Дали белую неношеную рубашку, такие же порты. Поглядели – впору ли. Вывели в луга. Здесь стояла могучая лошадь, запряженная в плуг. Плуг горел, как солнце.

«Уж не золотой ли?» – изумился Баян.

– Сей плуг – золотой! – сказал Благомир. – Сокровище и завет пращуров наших. Вспаши, отрок, борозду. Начнешь, как только край солнца покажется, кончишь, когда последняя капля в землю просочится. Вот тебе каравай хлеба, соль, луковица да горшок молока.

– А для лошади? – спросил Баян.

Жрец улыбнулся:

– Для лошади в поле стоит торба овса да бочонок воды.

Посмотрел Баян на золотой плуг, испугался.

– Мне сил не хватит, чтоб в землю его погрузить.

– Плуг острей меча… Какая выйдет пахота, таков ты сам, такова судьба твоя.

Жрецы подняли плуг, вонзили в землю, показали Баяну, как надо с ним управляться.

За сохой Баян ходил на своем поле. Дедушке помогал. Но плуг, да еще золотой – видел впервые. И ведь не поле надо было взрезать, а матерую землю, не ведавшую орудий землепашцев.

Велес ли был милостив, дедушка ли Род пособил, но плуг – чудо из чудес – земельку резал без натуги. Да и лошадь была – Микуле Селяниновичу впору на такой пахать.
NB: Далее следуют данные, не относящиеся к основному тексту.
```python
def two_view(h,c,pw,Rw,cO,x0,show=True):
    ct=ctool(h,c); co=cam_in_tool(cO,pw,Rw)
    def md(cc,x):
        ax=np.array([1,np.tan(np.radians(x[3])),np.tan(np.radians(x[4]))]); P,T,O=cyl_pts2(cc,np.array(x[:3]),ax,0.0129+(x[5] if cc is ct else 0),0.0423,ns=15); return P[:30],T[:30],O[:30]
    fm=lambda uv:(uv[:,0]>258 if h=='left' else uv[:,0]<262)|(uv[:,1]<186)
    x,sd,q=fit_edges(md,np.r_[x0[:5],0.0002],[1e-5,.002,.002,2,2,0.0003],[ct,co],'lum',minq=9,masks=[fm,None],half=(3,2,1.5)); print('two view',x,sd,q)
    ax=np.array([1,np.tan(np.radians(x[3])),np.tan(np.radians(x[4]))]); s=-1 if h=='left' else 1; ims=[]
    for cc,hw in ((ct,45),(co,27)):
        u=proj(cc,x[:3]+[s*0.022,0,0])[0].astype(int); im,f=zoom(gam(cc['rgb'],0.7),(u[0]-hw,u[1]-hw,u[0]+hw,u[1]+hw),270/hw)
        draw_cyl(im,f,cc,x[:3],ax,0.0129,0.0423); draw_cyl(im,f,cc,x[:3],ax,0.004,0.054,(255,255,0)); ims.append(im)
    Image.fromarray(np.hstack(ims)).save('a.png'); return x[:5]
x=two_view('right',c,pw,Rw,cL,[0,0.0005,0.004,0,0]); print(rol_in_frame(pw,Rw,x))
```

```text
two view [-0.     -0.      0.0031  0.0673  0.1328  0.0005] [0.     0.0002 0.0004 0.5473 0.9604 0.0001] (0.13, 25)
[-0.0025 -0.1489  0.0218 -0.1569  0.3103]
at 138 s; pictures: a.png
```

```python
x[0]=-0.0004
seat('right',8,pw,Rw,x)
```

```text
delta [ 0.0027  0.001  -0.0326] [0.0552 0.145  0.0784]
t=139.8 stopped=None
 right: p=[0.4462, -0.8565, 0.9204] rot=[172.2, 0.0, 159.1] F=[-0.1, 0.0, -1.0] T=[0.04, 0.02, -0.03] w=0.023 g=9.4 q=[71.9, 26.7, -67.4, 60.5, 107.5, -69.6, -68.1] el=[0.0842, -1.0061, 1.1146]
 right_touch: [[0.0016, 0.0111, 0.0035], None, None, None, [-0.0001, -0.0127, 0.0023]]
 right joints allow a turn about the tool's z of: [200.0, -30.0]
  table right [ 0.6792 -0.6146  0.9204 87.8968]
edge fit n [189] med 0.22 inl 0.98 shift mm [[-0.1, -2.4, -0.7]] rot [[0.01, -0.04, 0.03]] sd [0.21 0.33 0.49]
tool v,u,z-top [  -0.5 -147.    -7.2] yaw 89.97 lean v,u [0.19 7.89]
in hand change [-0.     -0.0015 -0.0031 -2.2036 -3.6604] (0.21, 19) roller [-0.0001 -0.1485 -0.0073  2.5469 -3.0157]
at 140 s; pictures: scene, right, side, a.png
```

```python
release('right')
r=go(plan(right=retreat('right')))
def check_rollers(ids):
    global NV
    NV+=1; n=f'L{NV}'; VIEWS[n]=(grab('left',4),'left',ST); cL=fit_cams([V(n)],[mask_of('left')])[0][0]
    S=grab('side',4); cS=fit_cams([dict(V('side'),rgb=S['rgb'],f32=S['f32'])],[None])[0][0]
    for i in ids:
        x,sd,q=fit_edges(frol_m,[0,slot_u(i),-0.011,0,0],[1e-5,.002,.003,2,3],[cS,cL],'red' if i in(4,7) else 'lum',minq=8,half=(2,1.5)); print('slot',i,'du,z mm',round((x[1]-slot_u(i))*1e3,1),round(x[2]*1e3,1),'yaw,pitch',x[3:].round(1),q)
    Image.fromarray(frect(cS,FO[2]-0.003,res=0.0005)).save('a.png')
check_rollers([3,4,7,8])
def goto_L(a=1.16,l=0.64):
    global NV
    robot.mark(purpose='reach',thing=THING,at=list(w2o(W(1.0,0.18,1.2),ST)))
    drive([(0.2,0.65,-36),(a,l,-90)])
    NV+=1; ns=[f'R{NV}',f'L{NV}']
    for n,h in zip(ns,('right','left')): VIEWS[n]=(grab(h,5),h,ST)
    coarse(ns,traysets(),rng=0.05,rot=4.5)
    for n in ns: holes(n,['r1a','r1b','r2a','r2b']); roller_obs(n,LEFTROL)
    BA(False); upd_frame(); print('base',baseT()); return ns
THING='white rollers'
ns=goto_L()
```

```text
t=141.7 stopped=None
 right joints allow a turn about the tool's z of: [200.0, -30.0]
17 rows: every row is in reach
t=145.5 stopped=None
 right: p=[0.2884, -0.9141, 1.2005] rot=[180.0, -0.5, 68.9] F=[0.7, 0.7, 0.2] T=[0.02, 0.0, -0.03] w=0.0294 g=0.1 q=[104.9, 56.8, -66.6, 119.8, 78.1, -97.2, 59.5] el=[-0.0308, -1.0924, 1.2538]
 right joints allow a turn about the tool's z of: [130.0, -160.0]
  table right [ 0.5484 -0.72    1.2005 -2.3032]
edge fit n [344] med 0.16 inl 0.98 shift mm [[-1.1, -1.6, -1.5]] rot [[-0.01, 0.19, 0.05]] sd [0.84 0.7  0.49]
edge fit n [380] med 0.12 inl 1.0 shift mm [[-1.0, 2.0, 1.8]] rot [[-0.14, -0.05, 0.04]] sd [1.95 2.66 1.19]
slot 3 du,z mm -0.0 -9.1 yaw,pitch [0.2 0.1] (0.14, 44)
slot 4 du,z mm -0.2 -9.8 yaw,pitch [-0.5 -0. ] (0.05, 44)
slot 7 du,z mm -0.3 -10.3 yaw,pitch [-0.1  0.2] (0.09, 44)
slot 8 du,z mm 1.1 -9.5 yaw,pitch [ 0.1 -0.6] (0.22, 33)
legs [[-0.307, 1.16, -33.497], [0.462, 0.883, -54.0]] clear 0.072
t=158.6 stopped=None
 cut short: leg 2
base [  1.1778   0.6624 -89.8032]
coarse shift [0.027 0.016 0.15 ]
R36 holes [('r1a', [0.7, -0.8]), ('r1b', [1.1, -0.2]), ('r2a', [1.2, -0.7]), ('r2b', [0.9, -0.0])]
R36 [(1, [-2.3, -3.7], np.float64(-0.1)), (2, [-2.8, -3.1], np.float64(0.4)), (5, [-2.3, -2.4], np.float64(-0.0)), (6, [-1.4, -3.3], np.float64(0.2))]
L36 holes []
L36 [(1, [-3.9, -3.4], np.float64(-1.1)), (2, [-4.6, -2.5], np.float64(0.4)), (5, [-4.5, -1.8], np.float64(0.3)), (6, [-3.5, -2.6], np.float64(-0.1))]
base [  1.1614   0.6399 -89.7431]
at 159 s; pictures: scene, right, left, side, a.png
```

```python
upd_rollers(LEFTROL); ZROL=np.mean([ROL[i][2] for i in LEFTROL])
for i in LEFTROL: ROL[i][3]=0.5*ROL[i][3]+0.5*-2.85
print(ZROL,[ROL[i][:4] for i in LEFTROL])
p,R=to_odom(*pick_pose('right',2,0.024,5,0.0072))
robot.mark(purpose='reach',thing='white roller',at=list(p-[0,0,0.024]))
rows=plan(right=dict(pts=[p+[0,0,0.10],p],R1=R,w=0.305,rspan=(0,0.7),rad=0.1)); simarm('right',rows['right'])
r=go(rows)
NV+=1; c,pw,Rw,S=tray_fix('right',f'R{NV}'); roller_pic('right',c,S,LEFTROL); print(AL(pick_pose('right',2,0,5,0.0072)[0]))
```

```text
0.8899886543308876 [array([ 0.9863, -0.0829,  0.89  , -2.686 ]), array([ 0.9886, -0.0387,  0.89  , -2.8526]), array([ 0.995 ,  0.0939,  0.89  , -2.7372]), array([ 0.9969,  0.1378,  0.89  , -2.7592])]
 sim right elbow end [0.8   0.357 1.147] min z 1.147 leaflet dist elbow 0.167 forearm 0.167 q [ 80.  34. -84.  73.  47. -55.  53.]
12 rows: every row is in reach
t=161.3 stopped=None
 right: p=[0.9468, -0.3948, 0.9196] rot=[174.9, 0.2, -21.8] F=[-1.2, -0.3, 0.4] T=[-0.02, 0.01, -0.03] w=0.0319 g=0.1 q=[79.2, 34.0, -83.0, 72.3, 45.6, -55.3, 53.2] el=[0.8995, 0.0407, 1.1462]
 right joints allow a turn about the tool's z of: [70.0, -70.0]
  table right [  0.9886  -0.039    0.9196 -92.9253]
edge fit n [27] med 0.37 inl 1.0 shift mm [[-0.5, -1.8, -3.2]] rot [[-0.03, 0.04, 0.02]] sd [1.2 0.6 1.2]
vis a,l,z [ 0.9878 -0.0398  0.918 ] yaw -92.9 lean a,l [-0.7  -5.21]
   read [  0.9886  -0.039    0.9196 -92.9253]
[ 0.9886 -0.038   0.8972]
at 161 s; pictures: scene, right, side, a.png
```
Баян, однако, не жадничал. Десяток сажен прошел, остановил буланого. Конь еще и не разогрелся, но растратить силы можно скорехонько. Налегать же на плуг, держать его в руках – не на звезды смотреть. Глазницы потом залило.

Конь на частые остановки сначала фыркал, но потом, отдыхая, благодарно обнюхал своего пахаря. Не торопились, а ушли далеко.

В полдень Баян накормил коня, напоил и сам хлебца отщипнул да молочка похлебал.

Склонилось солнце, только до захода еще пахать и пахать, а конь уж спотыкается. Надрал Баян клеверу охапку, отдал коню хлеб, отдал ему соль, молоком попотчевал. Сам подкрепился луковицей. Горько, а все ведь пища.

Изнемогал Баян, налегая на плуг, уходила земля из-под ног могучего коня, копыта проскальзывали, немочь прогибала спину, опали сытые бока.

Солнце уже как ягода малина. Низехонько. А сколько надо напахать, чего ради – неведомо. Дал Баян еще одну передышку изнемогшему коню. Сам навалился на плужок, сил нет пот отереть с глаз.

Смотрит, еще один пахарь орет, небесный. Был тот пахарь облаком, и конь его был облако, и плуг. Орали они саму, знать, Вселенную.

Поднял небесный пахарь длань, приставил к очам, поглядел на отрока нахмурясь.

– Гей! – крикнул Баян коню. – Гей! Поднатужимся. Солнце уже земли коснулось.